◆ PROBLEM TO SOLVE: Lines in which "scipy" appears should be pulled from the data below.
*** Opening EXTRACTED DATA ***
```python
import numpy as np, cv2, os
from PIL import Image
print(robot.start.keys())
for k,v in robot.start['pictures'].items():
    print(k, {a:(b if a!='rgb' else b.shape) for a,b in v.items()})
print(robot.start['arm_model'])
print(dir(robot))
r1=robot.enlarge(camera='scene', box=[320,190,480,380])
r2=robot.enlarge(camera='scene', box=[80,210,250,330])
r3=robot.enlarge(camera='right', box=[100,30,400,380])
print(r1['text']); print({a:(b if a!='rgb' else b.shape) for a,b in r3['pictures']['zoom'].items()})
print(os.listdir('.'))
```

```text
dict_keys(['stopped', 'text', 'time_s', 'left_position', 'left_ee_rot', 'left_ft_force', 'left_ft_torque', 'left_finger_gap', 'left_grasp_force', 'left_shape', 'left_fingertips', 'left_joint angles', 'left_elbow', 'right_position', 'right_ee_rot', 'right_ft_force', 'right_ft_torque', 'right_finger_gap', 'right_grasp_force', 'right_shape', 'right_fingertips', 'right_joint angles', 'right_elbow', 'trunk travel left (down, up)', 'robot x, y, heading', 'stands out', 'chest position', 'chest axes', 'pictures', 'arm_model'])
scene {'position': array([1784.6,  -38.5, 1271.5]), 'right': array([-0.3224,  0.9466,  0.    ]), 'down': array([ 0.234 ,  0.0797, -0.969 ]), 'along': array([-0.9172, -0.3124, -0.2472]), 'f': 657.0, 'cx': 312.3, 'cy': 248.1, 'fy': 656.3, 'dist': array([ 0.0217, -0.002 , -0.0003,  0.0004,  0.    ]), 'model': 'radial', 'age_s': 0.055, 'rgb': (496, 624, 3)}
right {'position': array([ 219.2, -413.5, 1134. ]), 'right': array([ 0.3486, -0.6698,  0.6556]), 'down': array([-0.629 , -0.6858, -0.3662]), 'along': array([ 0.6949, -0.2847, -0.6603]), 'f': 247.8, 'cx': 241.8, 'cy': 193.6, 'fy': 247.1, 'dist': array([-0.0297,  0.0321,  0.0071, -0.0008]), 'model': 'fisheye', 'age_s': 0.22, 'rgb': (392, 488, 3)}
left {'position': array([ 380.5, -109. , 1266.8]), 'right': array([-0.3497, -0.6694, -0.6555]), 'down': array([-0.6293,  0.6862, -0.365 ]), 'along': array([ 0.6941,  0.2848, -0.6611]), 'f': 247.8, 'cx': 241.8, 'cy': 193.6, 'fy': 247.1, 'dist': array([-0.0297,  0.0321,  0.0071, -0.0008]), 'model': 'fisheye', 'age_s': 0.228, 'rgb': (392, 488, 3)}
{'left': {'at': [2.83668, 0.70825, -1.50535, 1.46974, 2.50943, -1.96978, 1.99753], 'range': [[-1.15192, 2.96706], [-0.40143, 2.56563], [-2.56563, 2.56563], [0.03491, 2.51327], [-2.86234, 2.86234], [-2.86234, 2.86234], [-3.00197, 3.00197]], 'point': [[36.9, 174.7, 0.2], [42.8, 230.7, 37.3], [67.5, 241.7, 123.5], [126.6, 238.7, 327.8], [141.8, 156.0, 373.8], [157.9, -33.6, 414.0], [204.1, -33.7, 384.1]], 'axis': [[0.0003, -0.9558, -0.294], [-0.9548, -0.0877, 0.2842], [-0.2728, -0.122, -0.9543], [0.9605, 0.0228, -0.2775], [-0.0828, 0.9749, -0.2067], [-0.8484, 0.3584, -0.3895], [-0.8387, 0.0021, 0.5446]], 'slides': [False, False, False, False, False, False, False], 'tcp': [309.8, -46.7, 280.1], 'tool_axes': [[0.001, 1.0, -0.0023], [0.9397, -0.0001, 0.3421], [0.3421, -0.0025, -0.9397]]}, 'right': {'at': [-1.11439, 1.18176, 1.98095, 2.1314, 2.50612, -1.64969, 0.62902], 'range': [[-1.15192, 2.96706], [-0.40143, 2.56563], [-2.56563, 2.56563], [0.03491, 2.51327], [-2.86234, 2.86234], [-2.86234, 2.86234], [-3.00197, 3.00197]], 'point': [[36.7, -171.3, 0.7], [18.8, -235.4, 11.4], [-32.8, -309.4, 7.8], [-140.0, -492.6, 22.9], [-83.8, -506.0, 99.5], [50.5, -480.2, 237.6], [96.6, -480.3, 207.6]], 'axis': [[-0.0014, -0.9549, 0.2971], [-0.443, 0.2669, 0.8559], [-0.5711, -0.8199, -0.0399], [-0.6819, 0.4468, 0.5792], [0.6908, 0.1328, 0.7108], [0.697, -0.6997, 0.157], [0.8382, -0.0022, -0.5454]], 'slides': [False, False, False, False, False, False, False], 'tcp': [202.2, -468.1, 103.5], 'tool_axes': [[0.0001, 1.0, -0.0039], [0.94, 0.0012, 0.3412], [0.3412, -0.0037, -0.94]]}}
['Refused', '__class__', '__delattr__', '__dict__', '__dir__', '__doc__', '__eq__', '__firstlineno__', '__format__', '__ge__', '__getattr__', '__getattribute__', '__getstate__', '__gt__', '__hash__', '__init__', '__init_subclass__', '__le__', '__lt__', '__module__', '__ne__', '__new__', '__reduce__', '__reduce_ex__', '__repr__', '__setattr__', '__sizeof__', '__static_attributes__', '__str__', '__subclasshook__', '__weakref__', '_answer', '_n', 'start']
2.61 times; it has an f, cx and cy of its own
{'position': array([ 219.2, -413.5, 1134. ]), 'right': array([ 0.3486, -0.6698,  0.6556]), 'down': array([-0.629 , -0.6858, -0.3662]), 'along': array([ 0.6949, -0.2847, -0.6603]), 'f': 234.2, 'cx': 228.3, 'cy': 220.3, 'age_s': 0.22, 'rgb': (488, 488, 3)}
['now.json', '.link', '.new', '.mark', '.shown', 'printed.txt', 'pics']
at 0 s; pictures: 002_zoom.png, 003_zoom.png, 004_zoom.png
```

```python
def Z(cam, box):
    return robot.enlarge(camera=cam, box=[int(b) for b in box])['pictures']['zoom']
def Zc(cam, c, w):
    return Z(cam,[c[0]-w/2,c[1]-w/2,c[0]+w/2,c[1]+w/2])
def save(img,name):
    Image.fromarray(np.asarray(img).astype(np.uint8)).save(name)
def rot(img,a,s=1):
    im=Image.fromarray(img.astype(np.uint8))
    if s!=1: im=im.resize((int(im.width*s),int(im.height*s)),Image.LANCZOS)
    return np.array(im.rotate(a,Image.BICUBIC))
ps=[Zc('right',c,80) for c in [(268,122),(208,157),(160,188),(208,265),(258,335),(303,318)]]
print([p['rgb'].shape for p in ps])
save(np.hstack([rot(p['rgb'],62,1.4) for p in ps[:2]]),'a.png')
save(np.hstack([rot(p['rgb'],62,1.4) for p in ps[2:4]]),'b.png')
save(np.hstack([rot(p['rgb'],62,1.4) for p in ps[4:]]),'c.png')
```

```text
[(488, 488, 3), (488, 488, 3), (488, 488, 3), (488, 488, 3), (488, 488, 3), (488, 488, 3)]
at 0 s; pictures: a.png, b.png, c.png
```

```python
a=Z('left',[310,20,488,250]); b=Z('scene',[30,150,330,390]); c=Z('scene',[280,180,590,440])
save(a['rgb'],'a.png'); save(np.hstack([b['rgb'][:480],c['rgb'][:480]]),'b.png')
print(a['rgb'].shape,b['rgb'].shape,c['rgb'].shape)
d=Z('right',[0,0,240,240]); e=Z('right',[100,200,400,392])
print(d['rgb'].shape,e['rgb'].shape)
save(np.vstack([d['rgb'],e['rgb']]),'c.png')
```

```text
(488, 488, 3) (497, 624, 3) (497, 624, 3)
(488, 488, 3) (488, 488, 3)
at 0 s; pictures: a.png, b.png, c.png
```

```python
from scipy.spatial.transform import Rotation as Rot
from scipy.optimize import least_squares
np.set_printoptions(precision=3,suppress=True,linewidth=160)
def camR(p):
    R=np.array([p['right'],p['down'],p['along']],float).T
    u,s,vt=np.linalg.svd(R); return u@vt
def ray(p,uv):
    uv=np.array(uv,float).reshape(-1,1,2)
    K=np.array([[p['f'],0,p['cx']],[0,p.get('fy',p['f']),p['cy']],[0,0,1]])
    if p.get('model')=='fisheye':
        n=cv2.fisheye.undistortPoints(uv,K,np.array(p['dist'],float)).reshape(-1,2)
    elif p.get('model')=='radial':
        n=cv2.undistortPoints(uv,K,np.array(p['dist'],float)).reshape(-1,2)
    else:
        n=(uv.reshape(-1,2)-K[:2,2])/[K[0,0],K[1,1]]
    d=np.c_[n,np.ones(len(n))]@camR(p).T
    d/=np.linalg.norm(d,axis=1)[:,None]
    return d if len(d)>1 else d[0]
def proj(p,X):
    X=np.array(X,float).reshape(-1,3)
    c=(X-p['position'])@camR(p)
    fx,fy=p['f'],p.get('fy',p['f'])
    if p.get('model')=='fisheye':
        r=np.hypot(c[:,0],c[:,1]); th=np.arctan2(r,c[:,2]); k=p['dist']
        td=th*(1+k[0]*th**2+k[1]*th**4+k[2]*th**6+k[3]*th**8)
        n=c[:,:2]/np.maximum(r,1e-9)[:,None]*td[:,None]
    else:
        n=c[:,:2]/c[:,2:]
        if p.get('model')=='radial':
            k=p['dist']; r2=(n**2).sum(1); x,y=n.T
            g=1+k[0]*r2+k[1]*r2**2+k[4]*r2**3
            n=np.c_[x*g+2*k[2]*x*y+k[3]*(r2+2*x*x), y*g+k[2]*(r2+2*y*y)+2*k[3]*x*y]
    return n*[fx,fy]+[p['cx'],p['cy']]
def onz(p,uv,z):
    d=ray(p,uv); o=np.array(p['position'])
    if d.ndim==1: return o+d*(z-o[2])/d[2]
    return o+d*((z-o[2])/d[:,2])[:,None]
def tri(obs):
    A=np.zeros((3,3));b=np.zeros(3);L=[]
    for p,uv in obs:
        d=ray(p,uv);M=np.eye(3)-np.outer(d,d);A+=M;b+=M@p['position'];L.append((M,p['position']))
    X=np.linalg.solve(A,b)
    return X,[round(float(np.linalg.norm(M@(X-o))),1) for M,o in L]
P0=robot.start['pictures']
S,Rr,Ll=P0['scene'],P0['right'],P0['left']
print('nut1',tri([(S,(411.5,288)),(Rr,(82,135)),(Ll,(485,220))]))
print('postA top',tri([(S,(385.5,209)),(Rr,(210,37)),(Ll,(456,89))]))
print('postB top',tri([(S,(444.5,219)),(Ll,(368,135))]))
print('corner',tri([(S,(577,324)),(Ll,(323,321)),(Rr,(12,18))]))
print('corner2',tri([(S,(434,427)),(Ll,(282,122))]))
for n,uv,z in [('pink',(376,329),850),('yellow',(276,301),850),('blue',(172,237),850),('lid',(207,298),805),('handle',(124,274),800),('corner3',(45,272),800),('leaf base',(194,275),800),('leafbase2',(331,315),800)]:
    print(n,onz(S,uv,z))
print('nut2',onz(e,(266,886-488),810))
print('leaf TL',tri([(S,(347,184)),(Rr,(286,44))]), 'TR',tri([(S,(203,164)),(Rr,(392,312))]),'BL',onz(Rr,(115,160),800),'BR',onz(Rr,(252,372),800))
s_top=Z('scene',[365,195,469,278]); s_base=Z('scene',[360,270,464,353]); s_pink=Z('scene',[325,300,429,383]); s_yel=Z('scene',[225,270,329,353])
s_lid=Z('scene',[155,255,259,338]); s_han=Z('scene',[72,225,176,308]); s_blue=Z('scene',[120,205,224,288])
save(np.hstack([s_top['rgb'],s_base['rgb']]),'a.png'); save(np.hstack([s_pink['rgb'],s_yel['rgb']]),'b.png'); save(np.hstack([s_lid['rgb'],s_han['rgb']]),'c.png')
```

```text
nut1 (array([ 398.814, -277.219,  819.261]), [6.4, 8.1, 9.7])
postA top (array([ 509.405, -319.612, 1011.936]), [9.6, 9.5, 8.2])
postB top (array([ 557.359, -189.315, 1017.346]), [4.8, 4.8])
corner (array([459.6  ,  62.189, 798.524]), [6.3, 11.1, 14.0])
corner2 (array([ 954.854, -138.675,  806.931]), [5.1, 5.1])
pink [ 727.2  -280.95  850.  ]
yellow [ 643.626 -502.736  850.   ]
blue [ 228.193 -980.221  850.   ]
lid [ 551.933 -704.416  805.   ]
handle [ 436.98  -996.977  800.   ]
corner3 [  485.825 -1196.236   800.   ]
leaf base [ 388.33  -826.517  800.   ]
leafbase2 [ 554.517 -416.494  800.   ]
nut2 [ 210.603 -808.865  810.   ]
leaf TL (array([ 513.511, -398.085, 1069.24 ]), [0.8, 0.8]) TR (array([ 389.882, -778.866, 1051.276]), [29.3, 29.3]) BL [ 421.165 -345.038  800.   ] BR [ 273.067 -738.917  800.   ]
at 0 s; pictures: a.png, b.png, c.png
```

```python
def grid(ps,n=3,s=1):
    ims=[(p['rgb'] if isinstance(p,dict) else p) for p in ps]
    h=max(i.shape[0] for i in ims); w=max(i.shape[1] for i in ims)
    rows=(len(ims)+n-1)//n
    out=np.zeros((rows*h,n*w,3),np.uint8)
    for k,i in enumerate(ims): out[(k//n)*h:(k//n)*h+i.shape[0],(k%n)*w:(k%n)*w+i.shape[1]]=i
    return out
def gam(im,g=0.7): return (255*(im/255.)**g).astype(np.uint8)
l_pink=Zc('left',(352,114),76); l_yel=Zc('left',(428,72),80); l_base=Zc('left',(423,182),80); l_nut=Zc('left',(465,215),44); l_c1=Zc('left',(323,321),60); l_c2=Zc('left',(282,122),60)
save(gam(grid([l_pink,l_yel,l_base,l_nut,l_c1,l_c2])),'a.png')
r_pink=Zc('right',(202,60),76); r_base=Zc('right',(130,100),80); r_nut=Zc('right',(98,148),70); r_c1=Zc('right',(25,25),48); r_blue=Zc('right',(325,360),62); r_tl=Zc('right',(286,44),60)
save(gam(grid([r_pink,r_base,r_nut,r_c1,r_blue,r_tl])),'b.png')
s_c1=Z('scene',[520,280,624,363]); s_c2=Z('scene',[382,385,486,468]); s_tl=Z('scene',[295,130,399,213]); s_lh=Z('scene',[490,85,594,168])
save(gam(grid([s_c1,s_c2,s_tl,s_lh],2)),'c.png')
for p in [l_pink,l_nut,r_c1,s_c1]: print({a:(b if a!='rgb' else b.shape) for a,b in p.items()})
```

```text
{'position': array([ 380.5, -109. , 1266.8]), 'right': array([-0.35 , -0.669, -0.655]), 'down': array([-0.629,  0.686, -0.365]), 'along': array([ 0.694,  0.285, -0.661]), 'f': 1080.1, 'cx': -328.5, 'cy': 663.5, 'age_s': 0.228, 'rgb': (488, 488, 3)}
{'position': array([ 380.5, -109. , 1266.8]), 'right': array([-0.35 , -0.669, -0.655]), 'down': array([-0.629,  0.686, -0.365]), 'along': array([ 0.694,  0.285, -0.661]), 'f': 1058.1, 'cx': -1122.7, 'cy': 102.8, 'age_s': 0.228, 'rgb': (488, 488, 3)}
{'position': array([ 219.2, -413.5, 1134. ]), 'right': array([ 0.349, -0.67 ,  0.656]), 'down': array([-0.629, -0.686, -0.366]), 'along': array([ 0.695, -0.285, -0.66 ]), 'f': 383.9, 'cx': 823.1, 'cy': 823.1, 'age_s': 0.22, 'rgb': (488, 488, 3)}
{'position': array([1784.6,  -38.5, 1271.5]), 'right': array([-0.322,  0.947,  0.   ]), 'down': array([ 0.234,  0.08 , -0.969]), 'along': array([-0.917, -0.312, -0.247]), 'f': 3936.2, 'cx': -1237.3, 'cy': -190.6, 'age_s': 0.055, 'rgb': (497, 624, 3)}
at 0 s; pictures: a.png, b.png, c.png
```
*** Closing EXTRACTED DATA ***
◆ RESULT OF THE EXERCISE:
from scipy.spatial.transform import Rotation as Rot
from scipy.optimize import least_squares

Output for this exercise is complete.